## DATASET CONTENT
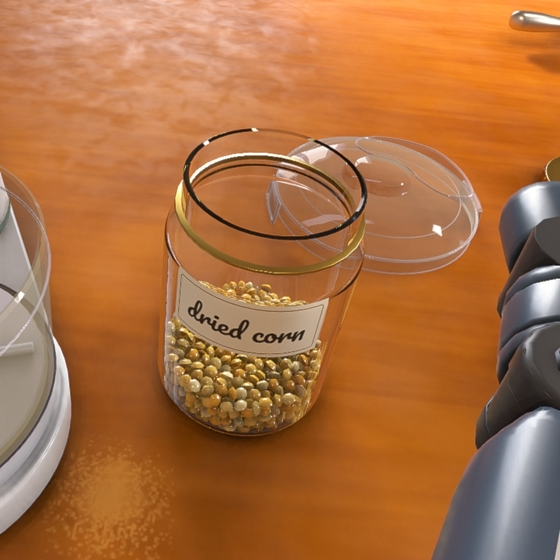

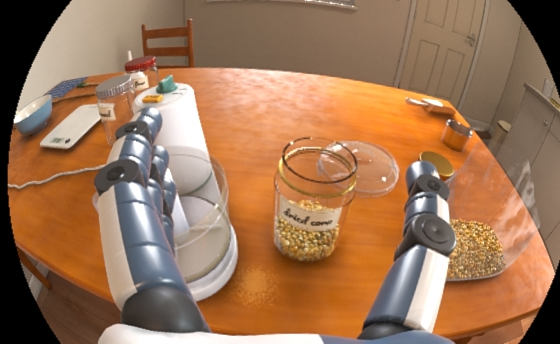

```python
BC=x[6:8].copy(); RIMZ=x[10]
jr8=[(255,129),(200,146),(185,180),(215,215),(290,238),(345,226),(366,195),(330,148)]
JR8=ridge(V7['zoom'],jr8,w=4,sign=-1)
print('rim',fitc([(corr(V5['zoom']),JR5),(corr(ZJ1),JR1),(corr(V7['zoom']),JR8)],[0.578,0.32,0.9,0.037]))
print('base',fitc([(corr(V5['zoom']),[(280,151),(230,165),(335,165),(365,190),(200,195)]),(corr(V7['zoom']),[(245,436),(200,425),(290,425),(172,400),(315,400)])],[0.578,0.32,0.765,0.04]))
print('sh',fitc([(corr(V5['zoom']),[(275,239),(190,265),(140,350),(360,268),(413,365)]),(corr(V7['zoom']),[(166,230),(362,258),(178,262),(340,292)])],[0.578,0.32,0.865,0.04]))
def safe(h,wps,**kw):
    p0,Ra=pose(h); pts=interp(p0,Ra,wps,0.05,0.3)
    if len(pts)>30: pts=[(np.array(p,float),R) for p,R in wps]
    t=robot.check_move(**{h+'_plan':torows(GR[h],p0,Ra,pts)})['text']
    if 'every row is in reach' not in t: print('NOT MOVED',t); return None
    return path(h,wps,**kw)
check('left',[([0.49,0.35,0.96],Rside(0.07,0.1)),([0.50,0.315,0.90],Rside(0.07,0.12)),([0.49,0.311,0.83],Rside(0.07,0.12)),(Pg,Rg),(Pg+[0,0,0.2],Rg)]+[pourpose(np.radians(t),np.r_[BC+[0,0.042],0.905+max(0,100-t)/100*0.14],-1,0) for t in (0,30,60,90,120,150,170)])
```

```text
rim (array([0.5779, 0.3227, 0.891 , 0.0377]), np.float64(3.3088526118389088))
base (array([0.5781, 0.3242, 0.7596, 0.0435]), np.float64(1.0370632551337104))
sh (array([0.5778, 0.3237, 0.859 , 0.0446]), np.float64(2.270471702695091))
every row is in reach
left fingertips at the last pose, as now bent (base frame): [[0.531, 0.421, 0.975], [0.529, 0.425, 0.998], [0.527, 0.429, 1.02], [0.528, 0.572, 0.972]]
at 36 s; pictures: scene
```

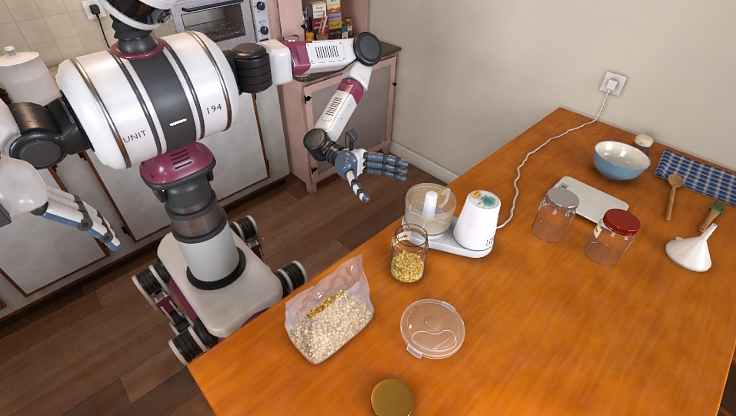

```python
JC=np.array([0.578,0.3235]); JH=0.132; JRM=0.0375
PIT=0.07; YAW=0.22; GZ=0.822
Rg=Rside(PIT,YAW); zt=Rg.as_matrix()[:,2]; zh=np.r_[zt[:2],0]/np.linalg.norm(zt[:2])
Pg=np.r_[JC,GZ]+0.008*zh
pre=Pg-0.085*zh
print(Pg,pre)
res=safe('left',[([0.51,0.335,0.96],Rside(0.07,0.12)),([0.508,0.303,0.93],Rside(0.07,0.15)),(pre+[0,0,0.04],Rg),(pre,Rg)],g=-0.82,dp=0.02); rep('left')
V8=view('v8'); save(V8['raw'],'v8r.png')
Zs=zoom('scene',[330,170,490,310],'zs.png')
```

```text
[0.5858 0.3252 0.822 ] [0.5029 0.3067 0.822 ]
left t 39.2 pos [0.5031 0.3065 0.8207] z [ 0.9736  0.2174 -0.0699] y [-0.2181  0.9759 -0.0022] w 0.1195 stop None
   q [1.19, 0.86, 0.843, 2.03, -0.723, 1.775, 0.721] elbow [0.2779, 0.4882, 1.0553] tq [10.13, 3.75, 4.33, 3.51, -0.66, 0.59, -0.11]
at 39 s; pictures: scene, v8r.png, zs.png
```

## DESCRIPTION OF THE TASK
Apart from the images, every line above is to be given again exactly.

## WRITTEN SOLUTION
```python
BC=x[6:8].copy(); RIMZ=x[10]
jr8=[(255,129),(200,146),(185,180),(215,215),(290,238),(345,226),(366,195),(330,148)]
JR8=ridge(V7['zoom'],jr8,w=4,sign=-1)
print('rim',fitc([(corr(V5['zoom']),JR5),(corr(ZJ1),JR1),(corr(V7['zoom']),JR8)],[0.578,0.32,0.9,0.037]))
print('base',fitc([(corr(V5['zoom']),[(280,151),(230,165),(335,165),(365,190),(200,195)]),(corr(V7['zoom']),[(245,436),(200,425),(290,425),(172,400),(315,400)])],[0.578,0.32,0.765,0.04]))
print('sh',fitc([(corr(V5['zoom']),[(275,239),(190,265),(140,350),(360,268),(413,365)]),(corr(V7['zoom']),[(166,230),(362,258),(178,262),(340,292)])],[0.578,0.32,0.865,0.04]))
def safe(h,wps,**kw):
    p0,Ra=pose(h); pts=interp(p0,Ra,wps,0.05,0.3)
    if len(pts)>30: pts=[(np.array(p,float),R) for p,R in wps]
    t=robot.check_move(**{h+'_plan':torows(GR[h],p0,Ra,pts)})['text']
    if 'every row is in reach' not in t: print('NOT MOVED',t); return None
    return path(h,wps,**kw)
check('left',[([0.49,0.35,0.96],Rside(0.07,0.1)),([0.50,0.315,0.90],Rside(0.07,0.12)),([0.49,0.311,0.83],Rside(0.07,0.12)),(Pg,Rg),(Pg+[0,0,0.2],Rg)]+[pourpose(np.radians(t),np.r_[BC+[0,0.042],0.905+max(0,100-t)/100*0.14],-1,0) for t in (0,30,60,90,120,150,170)])
```

```text
rim (array([0.5779, 0.3227, 0.891 , 0.0377]), np.float64(3.3088526118389088))
base (array([0.5781, 0.3242, 0.7596, 0.0435]), np.float64(1.0370632551337104))
sh (array([0.5778, 0.3237, 0.859 , 0.0446]), np.float64(2.270471702695091))
every row is in reach
left fingertips at the last pose, as now bent (base frame): [[0.531, 0.421, 0.975], [0.529, 0.425, 0.998], [0.527, 0.429, 1.02], [0.528, 0.572, 0.972]]
at 36 s; pictures: scene
```


```python
JC=np.array([0.578,0.3235]); JH=0.132; JRM=0.0375
PIT=0.07; YAW=0.22; GZ=0.822
Rg=Rside(PIT,YAW); zt=Rg.as_matrix()[:,2]; zh=np.r_[zt[:2],0]/np.linalg.norm(zt[:2])
Pg=np.r_[JC,GZ]+0.008*zh
pre=Pg-0.085*zh
print(Pg,pre)
res=safe('left',[([0.51,0.335,0.96],Rside(0.07,0.12)),([0.508,0.303,0.93],Rside(0.07,0.15)),(pre+[0,0,0.04],Rg),(pre,Rg)],g=-0.82,dp=0.02); rep('left')
V8=view('v8'); save(V8['raw'],'v8r.png')
Zs=zoom('scene',[330,170,490,310],'zs.png')
```

```text
[0.5858 0.3252 0.822 ] [0.5029 0.3067 0.822 ]
left t 39.2 pos [0.5031 0.3065 0.8207] z [ 0.9736  0.2174 -0.0699] y [-0.2181  0.9759 -0.0022] w 0.1195 stop None
   q [1.19, 0.86, 0.843, 2.03, -0.723, 1.775, 0.721] elbow [0.2779, 0.4882, 1.0553] tq [10.13, 3.75, 4.33, 3.51, -0.66, 0.59, -0.11]
at 39 s; pictures: scene, v8r.png, zs.png
```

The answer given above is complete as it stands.